Textos de crítica de arte de Lise Cormery y Pierre Granville, conservador del Museo de Dijon
La magia de AKAGI
La magia de PARÍS
AKAGI es un mago. Con un trazo de su "pincel mágico", inmortaliza o transforma París y sus mujeres.
Parisiennes de Fer, Parisiennes de Pierre, Parisiennes de Chair...
Parisiennes de Fer. Su Torre Eiffel, suntuosamente dentada, toda de blanco o, por el contrario, "natural", se eleva sobre París, firmemente plantada sobre sus cuatro pies, inevitable, majestuosa, luminosa.
Piedra parisina. Múltiples estatuas, plazas, monumentos de París... monumentales como la obra de AKAGI, que, durante 30 años de vida exploró, buscó con lupa, como un antropólogo, la ciudad. Viviendo de un mes a un mes y medio en cada sitio, para transcribir mejor la realidad, pintando a la perfección, este momento de la ciudad de piedra donde ningún habitante se pierde.
La elección de los lugares no es sólo estética, sino también sociológica e histórica. Cada lugar es objeto de un estudio específico y en profundidad. Muchos parisinos pueden así conocer su pasado, su presente y un cierto futuro. Este fue mi caso gracias al libro Mon Paris I y Mon Paris II publicado por Ko-dan Sha.
AKAGI suele fechar el final de cada investigación, de cada gestación, el momento en que termina la investigación. Así, L'Opéra. Place de la Bastille. 25.01.1989... El niño, el amado cuadro, nació efectivamente ese mismo día.
Esta búsqueda se realiza en varias fases. La primera fase, llamada "naturaleza", es fundamental, donde el artista transpone el modelo línea a línea en tinta china y acuarela... Para muchos, este espléndido trabajo sería satisfactorio, lo que hace que a menudo ciertos aficionados desinformados digan que lo que hace es fruto de una estirpe: Buffet, Oguiss, ... ¡qué más! No, esta visión es superficial e inexacta, porque Akagi va más allá, al declinar sus obras en óleo sobre lienzo, como La Rue François Ier, que se transforma como por arte de magia, en una visión irreal, espacial y sagrada de París que, entonces, ya no nos pertenece. Una visión surrealista, Notre-Dame de París, en rojo.

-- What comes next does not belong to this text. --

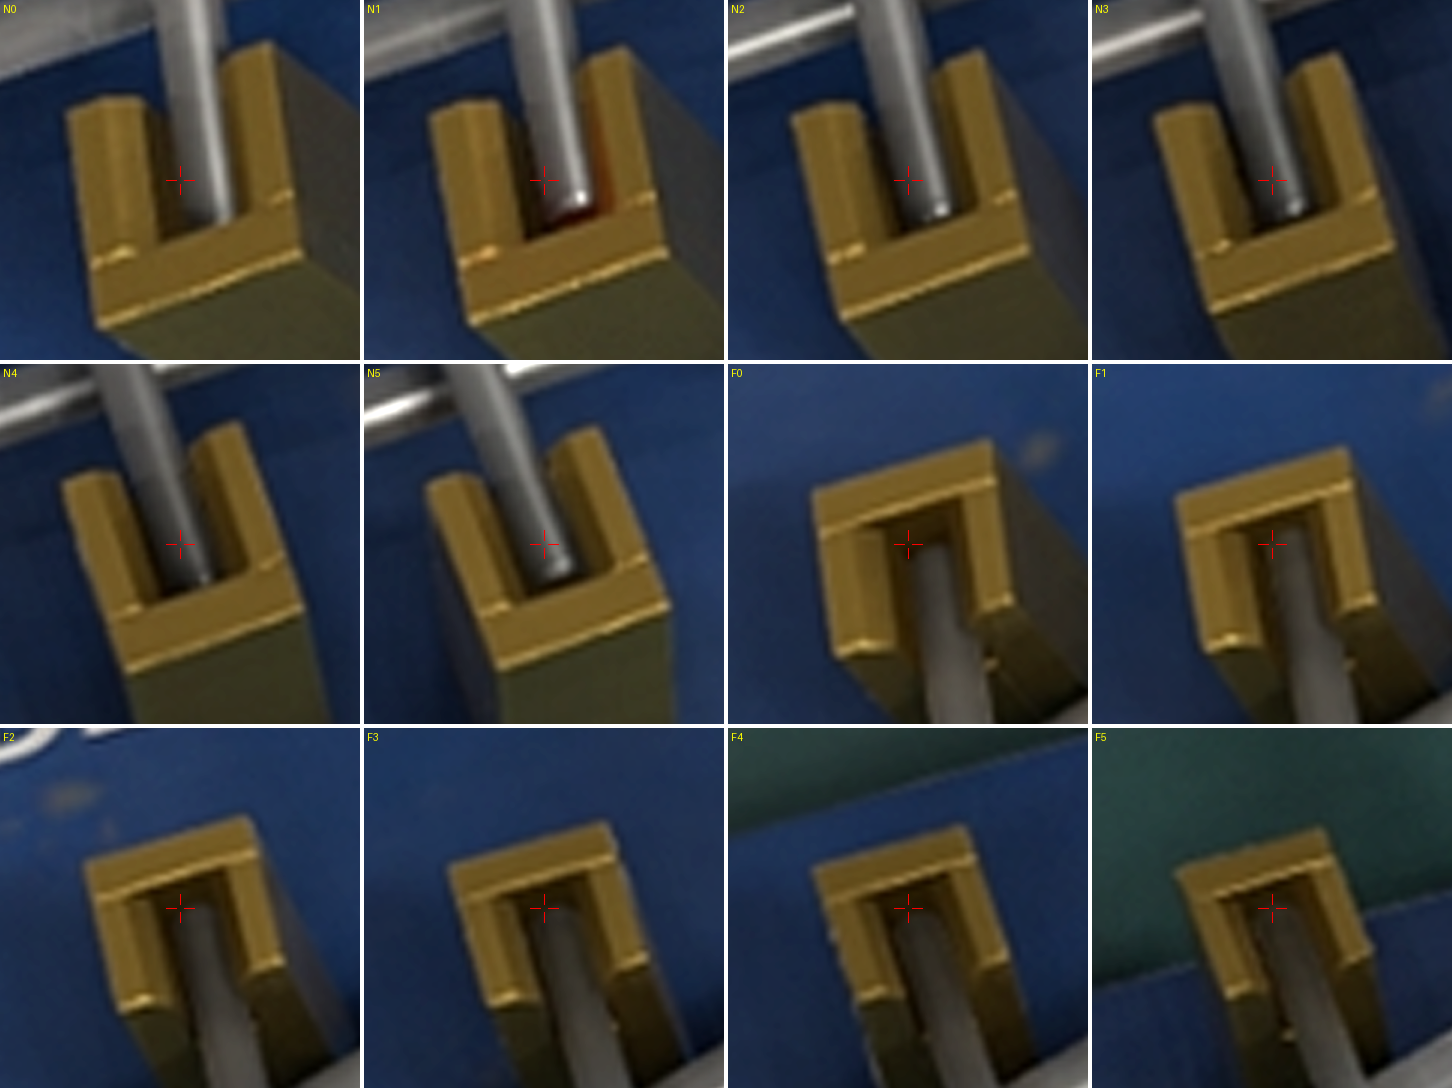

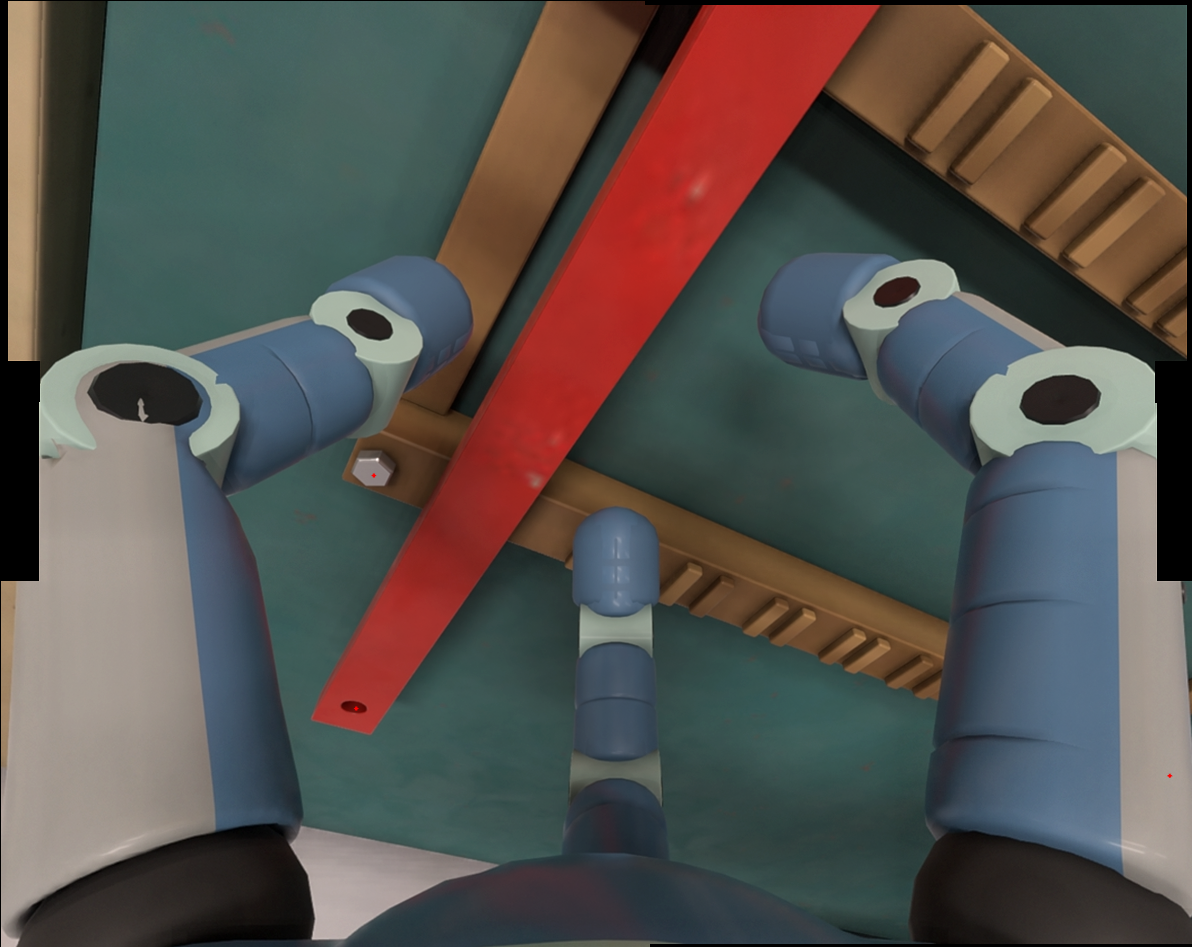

El rojo, vinculado a los recuerdos felices de la infancia a través de las palabras de la madre o la ropa del abuelo, rojo, como su nombre que, traducido al japonés, significa "árbol rojo". Pero también rojo sangre, como la sangre que corre por nuestras venas y nos da miedo cuando sale a borbotones.
Las obras de AKAGI, ya sean "naturales", "rojos" o "blancos", tienen en común esta línea que delimita, subraya y también encierra...

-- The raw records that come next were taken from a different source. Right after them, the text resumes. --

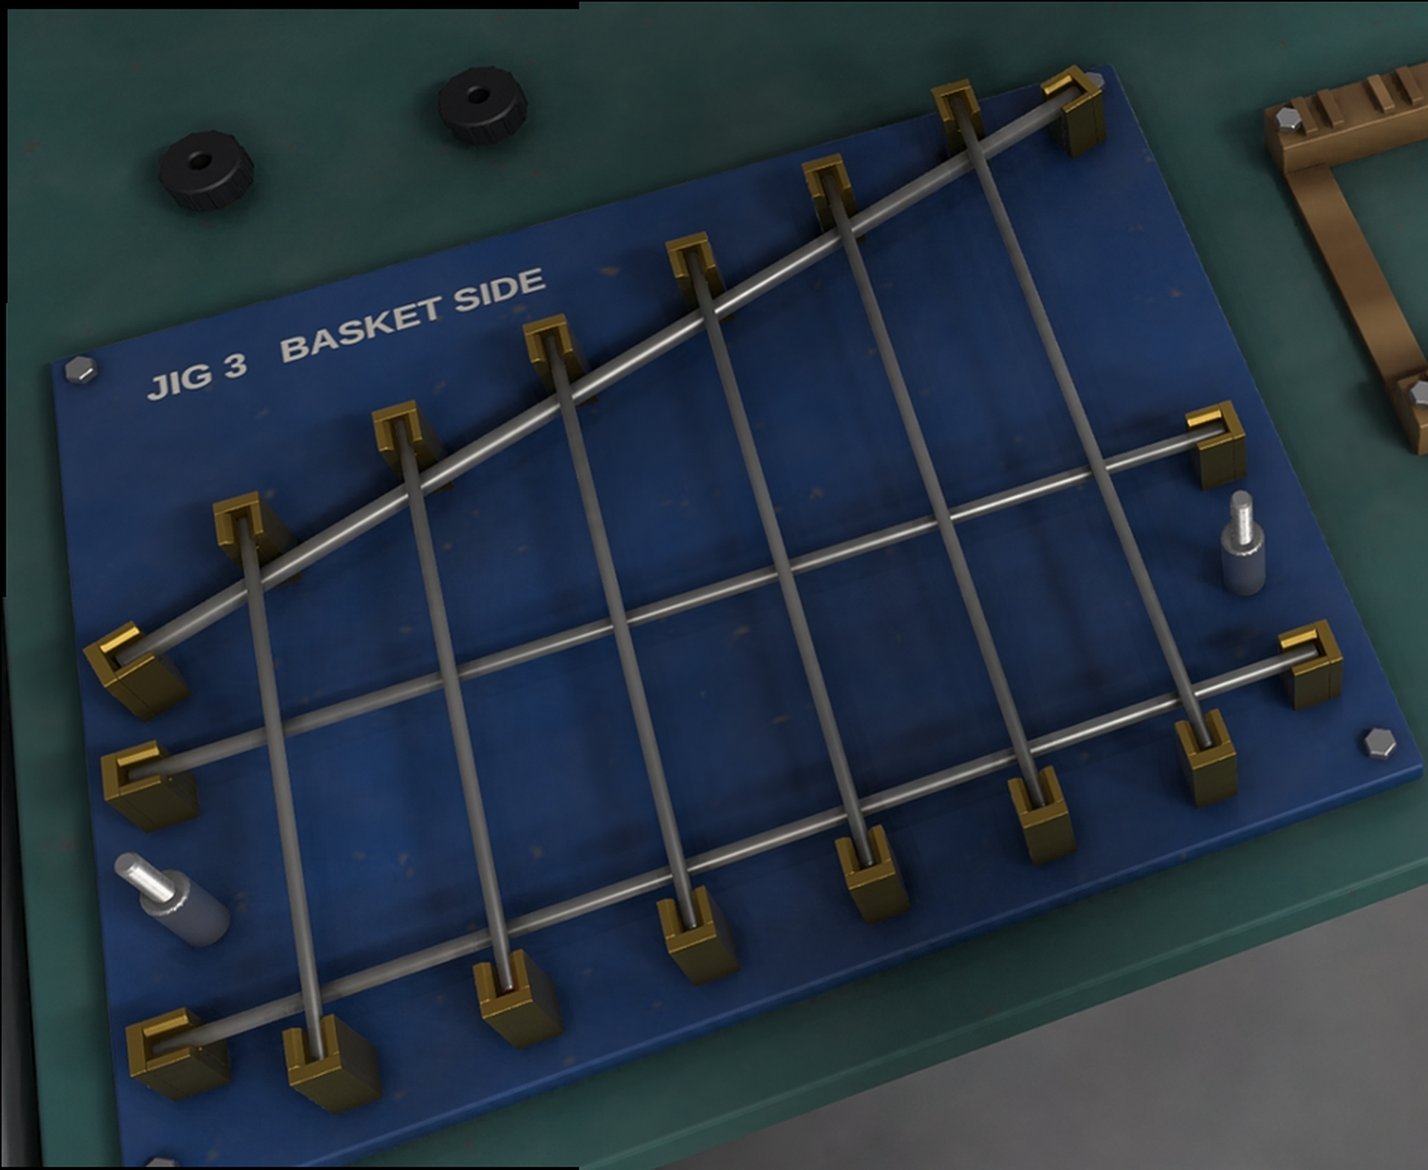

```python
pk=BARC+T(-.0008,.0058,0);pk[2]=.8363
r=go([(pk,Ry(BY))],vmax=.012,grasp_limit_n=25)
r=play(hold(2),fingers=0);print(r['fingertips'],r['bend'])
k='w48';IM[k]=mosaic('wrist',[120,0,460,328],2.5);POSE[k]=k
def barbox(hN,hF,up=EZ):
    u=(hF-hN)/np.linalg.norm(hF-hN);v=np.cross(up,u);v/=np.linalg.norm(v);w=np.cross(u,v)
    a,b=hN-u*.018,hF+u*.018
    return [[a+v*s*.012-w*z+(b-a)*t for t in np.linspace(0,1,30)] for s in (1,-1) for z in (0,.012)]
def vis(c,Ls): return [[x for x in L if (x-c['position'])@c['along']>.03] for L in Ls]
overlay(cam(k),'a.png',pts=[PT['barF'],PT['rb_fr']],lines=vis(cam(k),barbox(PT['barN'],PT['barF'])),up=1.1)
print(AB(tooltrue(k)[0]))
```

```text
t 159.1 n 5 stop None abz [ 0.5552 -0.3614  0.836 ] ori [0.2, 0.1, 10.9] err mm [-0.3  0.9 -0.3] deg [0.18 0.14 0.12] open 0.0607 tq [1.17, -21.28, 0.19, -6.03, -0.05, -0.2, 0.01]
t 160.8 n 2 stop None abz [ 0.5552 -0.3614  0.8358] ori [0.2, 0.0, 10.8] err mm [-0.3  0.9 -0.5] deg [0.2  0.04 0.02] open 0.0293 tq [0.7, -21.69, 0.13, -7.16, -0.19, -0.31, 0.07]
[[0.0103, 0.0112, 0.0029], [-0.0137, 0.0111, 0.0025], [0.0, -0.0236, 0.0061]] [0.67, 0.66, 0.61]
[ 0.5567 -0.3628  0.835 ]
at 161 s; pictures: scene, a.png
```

París encerrado, parisinos desnudos encerrados en sus sobres, animales encerrados en sus jaulas, solos, terriblemente solos, únicos, maravillosamente únicos.

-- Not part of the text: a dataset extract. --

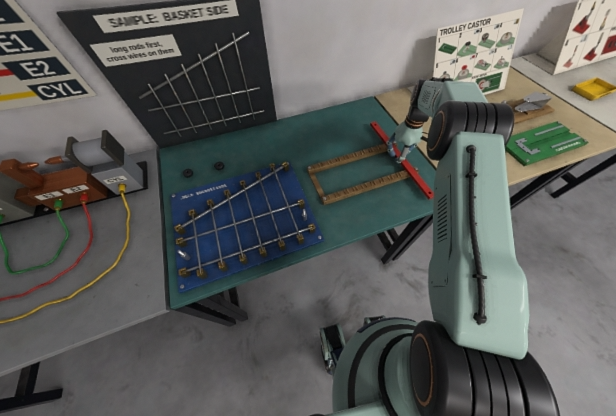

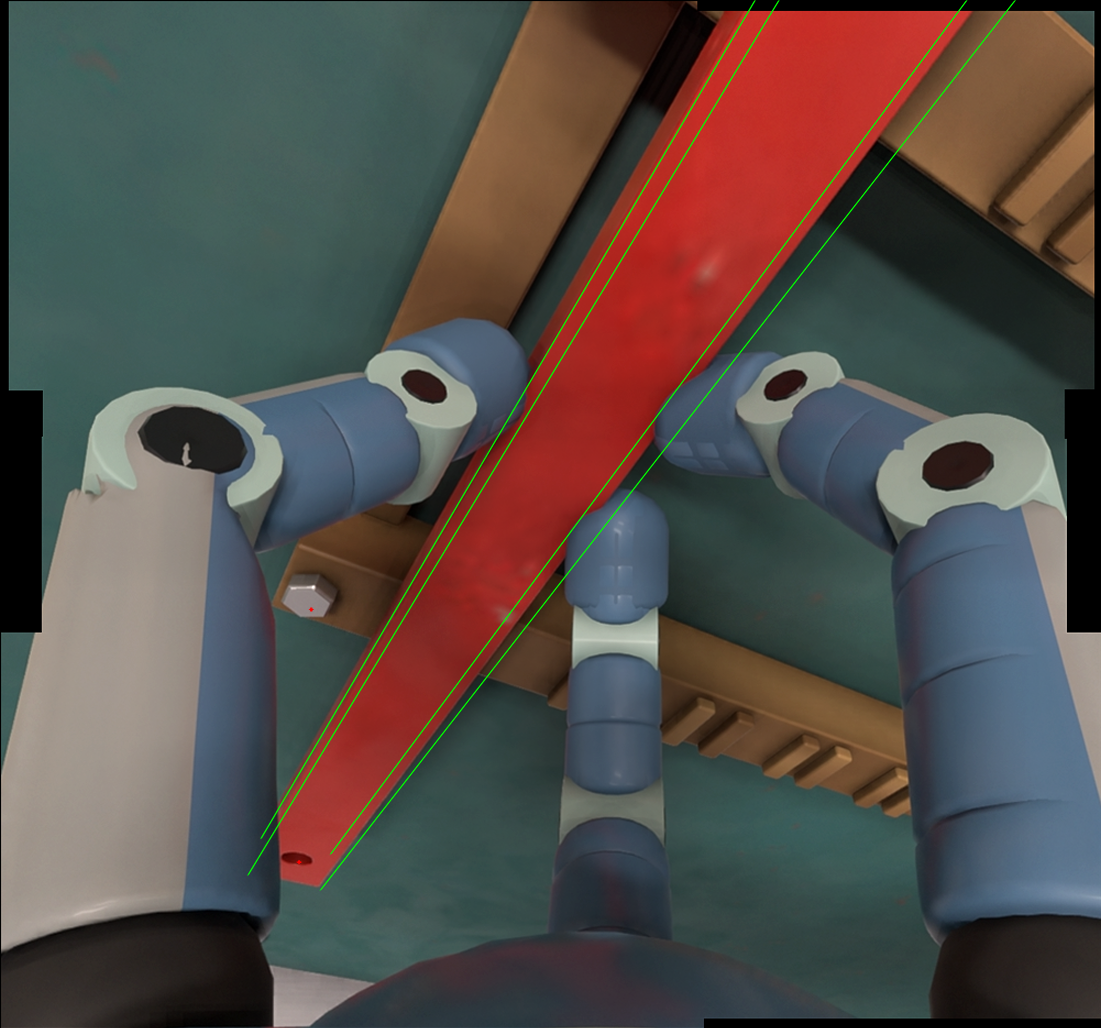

Parisinos de carne y hueso. AKAGI, el filósofo y el sabio, busca ir más allá de las apariencias. Apariencias que el color transforma. Un sobre cuyo color nos engaña sobre lo que somos en el fondo. Sus parisinas no son más que un sobre muy bien dibujado sobre un fondo blanco, sólo se dibuja el sexo y un rostro sin concesiones. Y el trabajo es tal que el modelo se vuelve hiperrealista, terriblemente presente en estos blancos, tan desapegados del mundo y de las cosas. Los modelos se enfrentan al pintor, que les da vida fielmente. Modelos enfrentados a su destino, como este autorretrato en el que AKAGI se pinta cara a cara con una marioneta. Marioneta, que todos somos, guiados por el viento, por los acontecimientos del tiempo, un día natural, un día rojo sangre, un día blanco puro.
Lise Cormery, París, marzo de 1990,
Exposición individual AKAGI "Paris je t'aime", Galería Lise Cormery
Un París con mirada japonesa de Pierre Granville
¿Fue París un sueño o se convirtió en una pesadilla? Kojiro no responde a estas dos preguntas como pintor. En los treinta años transcurridos desde que se convirtió en parisino, no ha podido vivir el París de la otra preguerra, con sus carruajes, sus chorros de gas, sus vestidos largos que intentan volver a estar de moda, y ahora que París se ha convertido en su hogar, casi lo ha convertido en su gran pueblo. No parece prestar especial atención al incesante y desconcertante convoy de supuestos automóviles que, si la pintura de Kojiro fuera sonora, nos ensordecería hasta el punto de no poder distinguir nada.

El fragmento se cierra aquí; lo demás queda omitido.